9 Questions: D. W. Gregory

November 20, 2013
D.W. Gregory is a resident playwright with New Jersey Rep and a member of the Dramatists Guild.  She writes frequently about the American working class experience and is best known for Radium Girls, an historical drama about dialpainters poisoned on the job in the 1920s.  A popular title in high school and college theatre, it has received more than 130 productions worldwide, including in London, Chicago, Boston, and Toronto.  The other feather in her cap is The Good Daughter, about a Missouri farm family struggling with rapid social change after World War I, which was her first project with New Jersey Rep and was nominated for a Pulitzer Prize when it premiered there in 2003.  Gregory's work in youth theatre was launched with a residency at Imagination Stage (Bethesda, MD), where she wrote and premiered Miracle in Mudville and four other plays for young audiences.  Two of those works, Penny Candy and The Secret Lives of Toads, are available through Dramatic Publishing.  In addition to writing plays, Gregory has worked as a theatre critic, writing for The Washington Post, and as a teaching artist.  She is a founding member of The Playwrights Gymnasium, a process-oriented playwrights' workshop based in Washington, D.C. More information about her plays is available on her web site, http://www.dwgregory.com.

 

1. A group of friends is having a potluck-- what do you bring? 

Green salad.  Too many potlucks are overloaded with carbs.


2. What piece of conventional wisdom about playwriting have you found to be the least helpful? 

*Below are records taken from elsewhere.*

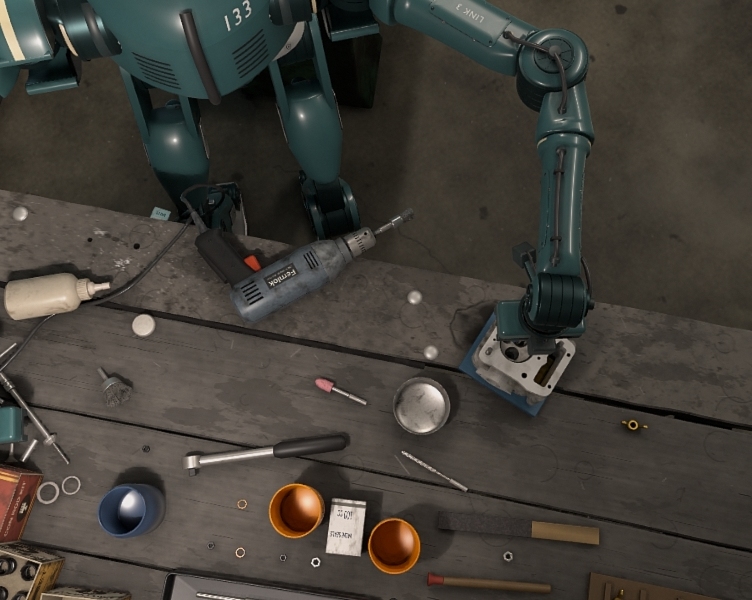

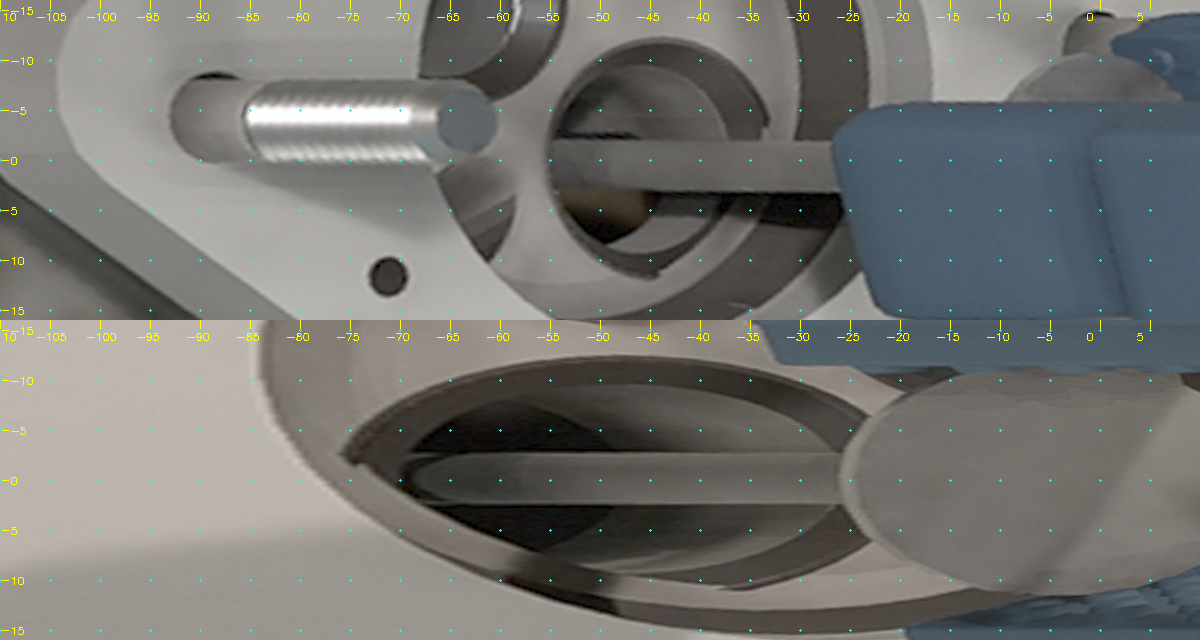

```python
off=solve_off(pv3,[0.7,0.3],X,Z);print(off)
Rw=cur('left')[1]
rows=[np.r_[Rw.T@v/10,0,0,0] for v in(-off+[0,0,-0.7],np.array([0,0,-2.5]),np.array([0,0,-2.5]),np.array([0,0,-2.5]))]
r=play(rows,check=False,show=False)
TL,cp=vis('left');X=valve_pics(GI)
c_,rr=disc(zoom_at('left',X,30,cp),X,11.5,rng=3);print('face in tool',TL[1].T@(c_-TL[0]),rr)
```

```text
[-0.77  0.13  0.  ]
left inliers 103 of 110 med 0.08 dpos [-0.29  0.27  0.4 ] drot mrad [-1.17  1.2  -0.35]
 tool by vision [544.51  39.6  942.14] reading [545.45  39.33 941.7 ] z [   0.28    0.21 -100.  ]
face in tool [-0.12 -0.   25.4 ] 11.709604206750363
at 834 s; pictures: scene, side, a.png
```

Make your play actor-proof. What the heck does that mean? We're all at the mercy of our actors.


3. Where is a place you've never been that you would love to go?

Versailles.  I want to see how much luxury cost Marie Antoinette her head.


4. What is most helpful to you as you sit down to write a first draft? 

To let ‘er rip.  Turn off the inner critic and just riff on whatever amuses me.


5.  I am a closet  ______________.

Nail-biter.  Really.


6. If for some reason you were suddenly forbidden to write, what would you end up doing?

I would paint – oils and acrylics, in wild, impressionistic fashion.


7. Is there a book you read, play or movie you saw, or story you heard as a child that had a significant impact on you? 

Had to be Frank Capra.  I think the one that hit me hardest was Meet John Doe – because of the collision between idealism and cynicism – the story of a man who initially agrees to a ruse, then is caught up in it and willing to die for an idea.


8. What is the biggest obstacle or setback you've ever faced in creating a play, and how did you move past it? 

My own anxiety; the inner nagging voice that says "give up, you have no talent."  How did I move past it? I went back to work.  I threw out an entire draft once and started over – sometimes that's what you do. And that play has had almost 300 productions.


9. How has your writing changed over time?

I started out imitating the artists whose work I'd seen or read, in the small towns where I grew up and spent the first 30 years of my life.  So my work had echoes of Frank Capra and William Inge, Tennessee Williams, and Arthur Miller, because that's what was in the library.  As I got comfortable with the form I began to break free and search for a style that married my stories to my perceptions ... I think I am still on the hunt.